The email I got was from a client who was frustrated by the work that I was doing. In truth, some of the points he raised were accurate.

Others, though, were rooted in an emotional reaction related to life events that had nothing to do with me or my work.

The issues at hand could totally be resolved—nothing terrible had been done, and nothing was broken.

But on that day, in that moment, every word on that page screamed to me, “your work is terrible and you are a failure.

It was a flashback to high school, where the perfectionist me read the same thing in every B I received on a test—anything less than perfection in any one situation somehow equals total failure.

The Power of Our Reactions

In my despair, I paused and really sat with the feeling of failure.

For me, failure feels weighty in the body. It feels like a stone that’s hung from my throat. It’s paralyzing.

It also brings up questions like, why continue to work if it’s just going to lead to more examples of failure, and to more of this awful feeling?
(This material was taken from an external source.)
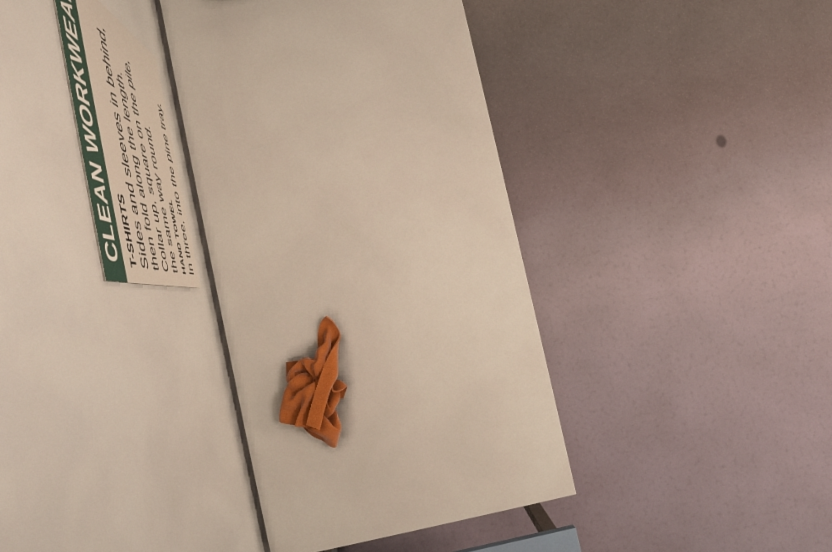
Somehow, in that moment, it didn’t matter that earlier that same day, two other clients sent me long notes expressing how happy they were with my work. Or that earlier that week, a client from several years prior had reached out to say that her career was skyrocketing lately.

The one negative comment about my work carried the most weight for me.

How to Handle Failure

When this happens for me, I have learned that fighting the feeling is not the answer.

So I was kind to myself and allowed myself to process the feelings of being “not enough” and a “failure” in this one situation.

I also stopped myself from reacting and replying. I know myself well enough to recognize that when I’m in this state, nothing I say will be helpful because I’ll be replying to alleviate my feelings rather than replying to properly handle the situation.

So here’s a quick cheat sheet of the steps I take to overcome negative feedback and moments of perceived dramatic personal failure:

#1 Let the emotion have its course and don’t fight it.

Take a break from what you’re doing, take a walk around the block, drink some water, stretch. Focus on your physical state of being and make any adjustments necessary to take the best care of yourself.

#2 Keep positive feedback handy.

Keep a catalogue of positive notes and store them away. It’s helpful to be reminded that even if you’ve truly “failed,” it does not define you, and it doesn’t even define your work.

#3 Consider what might have caused this issue in the first place.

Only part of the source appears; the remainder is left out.